Während der Dschinn Alithea seine vergangenen Verstrickungen erzählt, werden wir durch verschiedene Portale in die alte Levante transportiert und sehen verschwenderische Darstellungen von unerwiderter Liebe, verräterischen Kaisersöhnen, Sexdungeons und wissenschaftlichen Wundern. Jedes fühlt sich an wie ein kurzes Kapitel eines alten illustrierten Märchenbuchs, eine spielerische filmische Übung, nicht anders als andere Autorenwerke der späten Coen-Brüder in The Ballad of Buster Scruggs oder Wes Anderson in The French Dispatch.

Aber was Longing wirklich von Millers früheren Filmen unterscheidet, ist, dass es ein übergreifendes Gefühl von Statik hat. Jedes Mal, wenn eine Geschichte endet, kehren wir in das Hotelzimmer in Istanbul zurück, wo Swinton und Elba in Bademänteln sitzen und sich unterhalten. Sie zögert, Wünsche zu äußern; Seine Geschichten sind Beispiele für Gründe, warum sie die Wünsche machen muss. Und so gehen sie hin und her, hin und her, sitzen im Hotelzimmer, rasen nicht über offene Wüsten oder rutschen über Eis.

Dies ist eine Art der Zurückhaltung, die Miller normalerweise nicht anwendet. Selbst in der realen Welt von Lorenzo's Oil saßen die Charaktere nicht so viel da und redeten, sondern weinten und monierten einander an. Der Kontrast zu der Lebendigkeit der Rückblenden erzeugt das Gefühl, als würde Miller auf einem Stuhl sitzen, das Publikum anblicken und Seiten dieses Bilderbuchs zeigen. Elba und Swinton liefern zwei der besten Darbietungen, die Miller je herausgefordert hat; Ihre Konversation ist voller Intelligenz und Wärme, wobei Millers Charaktere normalerweise der Gesamtkulisse verpflichtet sind.

Aber es scheint, als wollte Miller nie wirklich dorthin gehen, wo der Film endet; Als die Erzählung in Gang kommt, möchte Alithea mit dem Dschinn eine Romanze führen, und die beiden beginnen eine kurze, unangenehme Liebesbeziehung. Fast wie nebenbei eilt er durch den Höhepunkt des Films, nach einer langen Zeit des Tischdeckens. Der Film endet wie ein verschwommener, angenehmer Traum, an den Sie sich immer erinnern werden. Vielleicht begreifst du die Bedeutung davon nicht ganz, aber vielleicht möchtest du es eines Tages wieder haben.

Eine Sehnsucht nach mehr Mad Max

Longing markiert ein merkwürdiges Kapitel in Millers Karriere. Es könnte am Ende als eines seiner kleineren Werke in Erinnerung bleiben, was nur fair ist, wenn man bedenkt, dass es einen geringeren Umfang hat als die meisten seiner Vorgänger. Ob aufgrund von COVID-Beschränkungen oder einfach nur aufgrund des Themas, es erreicht nicht das gleiche atemberaubende Spektakel, das er in der Vergangenheit erreicht hat.

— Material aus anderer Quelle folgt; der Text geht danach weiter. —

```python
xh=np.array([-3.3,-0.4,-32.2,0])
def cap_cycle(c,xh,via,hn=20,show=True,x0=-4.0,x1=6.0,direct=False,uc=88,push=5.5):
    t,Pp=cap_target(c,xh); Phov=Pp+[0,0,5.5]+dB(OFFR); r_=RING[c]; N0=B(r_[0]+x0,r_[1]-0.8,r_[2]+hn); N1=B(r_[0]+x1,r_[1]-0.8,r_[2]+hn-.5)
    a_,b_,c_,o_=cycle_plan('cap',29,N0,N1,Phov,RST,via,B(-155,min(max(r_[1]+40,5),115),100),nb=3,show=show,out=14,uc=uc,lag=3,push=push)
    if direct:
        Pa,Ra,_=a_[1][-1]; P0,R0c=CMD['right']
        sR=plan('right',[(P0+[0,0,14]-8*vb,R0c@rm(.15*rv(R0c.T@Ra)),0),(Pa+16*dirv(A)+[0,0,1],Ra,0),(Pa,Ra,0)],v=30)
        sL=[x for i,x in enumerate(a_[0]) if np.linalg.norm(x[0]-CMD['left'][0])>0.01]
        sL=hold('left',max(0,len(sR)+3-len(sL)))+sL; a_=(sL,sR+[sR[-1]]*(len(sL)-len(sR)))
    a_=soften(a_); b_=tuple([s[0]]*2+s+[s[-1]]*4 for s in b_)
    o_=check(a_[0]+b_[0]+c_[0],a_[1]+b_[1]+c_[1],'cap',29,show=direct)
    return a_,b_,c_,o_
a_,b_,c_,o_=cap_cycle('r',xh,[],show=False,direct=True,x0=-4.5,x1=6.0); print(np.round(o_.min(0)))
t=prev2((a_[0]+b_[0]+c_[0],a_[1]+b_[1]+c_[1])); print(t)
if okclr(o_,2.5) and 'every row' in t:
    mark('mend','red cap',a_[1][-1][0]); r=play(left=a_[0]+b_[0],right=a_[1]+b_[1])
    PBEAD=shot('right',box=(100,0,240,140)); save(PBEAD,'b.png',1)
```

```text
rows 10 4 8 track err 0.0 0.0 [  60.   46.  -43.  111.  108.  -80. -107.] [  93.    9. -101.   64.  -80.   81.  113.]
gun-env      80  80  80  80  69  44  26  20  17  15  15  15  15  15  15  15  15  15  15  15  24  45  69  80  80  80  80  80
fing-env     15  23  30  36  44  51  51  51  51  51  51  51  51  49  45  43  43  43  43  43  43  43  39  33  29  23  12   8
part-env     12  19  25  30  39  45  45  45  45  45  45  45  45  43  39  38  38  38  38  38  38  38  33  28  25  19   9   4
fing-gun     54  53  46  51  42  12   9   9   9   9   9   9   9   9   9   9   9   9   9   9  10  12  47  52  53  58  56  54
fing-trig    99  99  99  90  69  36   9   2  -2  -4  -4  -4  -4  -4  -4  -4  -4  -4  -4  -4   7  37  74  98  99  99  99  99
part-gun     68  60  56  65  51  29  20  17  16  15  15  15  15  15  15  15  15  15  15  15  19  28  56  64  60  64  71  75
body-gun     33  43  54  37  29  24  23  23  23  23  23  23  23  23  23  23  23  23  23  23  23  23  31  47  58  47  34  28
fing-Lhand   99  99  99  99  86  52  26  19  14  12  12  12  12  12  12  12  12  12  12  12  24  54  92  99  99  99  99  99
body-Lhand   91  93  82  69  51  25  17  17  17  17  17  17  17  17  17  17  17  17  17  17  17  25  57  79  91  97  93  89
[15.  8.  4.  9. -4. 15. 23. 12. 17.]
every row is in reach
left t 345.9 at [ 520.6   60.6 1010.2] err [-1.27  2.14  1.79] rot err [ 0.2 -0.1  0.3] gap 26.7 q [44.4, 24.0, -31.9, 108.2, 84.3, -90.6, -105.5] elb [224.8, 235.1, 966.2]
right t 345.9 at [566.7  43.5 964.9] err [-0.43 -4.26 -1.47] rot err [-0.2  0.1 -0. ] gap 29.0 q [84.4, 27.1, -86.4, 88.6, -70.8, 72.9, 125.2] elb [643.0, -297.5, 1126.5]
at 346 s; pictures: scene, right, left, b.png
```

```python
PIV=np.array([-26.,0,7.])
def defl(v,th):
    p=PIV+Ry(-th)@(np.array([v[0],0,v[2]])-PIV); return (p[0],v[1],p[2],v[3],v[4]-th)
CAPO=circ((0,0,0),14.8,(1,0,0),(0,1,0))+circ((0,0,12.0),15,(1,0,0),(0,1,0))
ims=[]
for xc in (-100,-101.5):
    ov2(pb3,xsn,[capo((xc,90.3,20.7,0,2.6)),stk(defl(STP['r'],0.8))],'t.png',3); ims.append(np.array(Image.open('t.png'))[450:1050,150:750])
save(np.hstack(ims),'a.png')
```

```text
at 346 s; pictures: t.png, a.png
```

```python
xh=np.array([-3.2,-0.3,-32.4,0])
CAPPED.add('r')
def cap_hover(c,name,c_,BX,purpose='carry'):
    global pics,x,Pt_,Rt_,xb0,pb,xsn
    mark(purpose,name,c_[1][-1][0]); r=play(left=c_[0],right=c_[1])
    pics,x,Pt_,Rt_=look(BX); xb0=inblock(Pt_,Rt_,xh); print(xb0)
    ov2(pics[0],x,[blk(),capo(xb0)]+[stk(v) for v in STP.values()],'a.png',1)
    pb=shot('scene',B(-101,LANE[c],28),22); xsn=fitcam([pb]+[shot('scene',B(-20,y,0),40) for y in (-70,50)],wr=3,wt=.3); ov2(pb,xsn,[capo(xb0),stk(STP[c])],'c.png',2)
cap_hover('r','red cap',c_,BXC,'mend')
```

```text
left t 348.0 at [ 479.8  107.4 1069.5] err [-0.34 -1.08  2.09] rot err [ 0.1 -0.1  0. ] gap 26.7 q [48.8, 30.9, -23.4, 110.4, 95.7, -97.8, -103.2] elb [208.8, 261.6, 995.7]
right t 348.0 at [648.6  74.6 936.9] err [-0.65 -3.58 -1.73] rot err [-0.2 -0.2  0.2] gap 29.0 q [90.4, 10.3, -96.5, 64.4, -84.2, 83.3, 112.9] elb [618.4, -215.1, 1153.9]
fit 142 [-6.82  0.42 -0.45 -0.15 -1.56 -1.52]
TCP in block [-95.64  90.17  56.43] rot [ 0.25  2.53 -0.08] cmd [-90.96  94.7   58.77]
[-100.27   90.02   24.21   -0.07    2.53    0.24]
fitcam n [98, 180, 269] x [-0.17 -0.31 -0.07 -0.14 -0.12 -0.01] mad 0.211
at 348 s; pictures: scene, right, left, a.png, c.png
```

Stattdessen dient es als nachdenkliche Pause, ein tiefer Atemzug, bevor der bald Achtzigjährige den Stress angeht, die nächsten beiden Mad MaxFilme fertigzustellen. Ob es ein durchschlagender Erfolg wird oder nicht, scheint weniger wichtig zu sein als die Tatsache, dass Miller immer noch Filme macht, die er nach seinen eigenen Vorstellungen mit Charme und Leidenschaft machen will.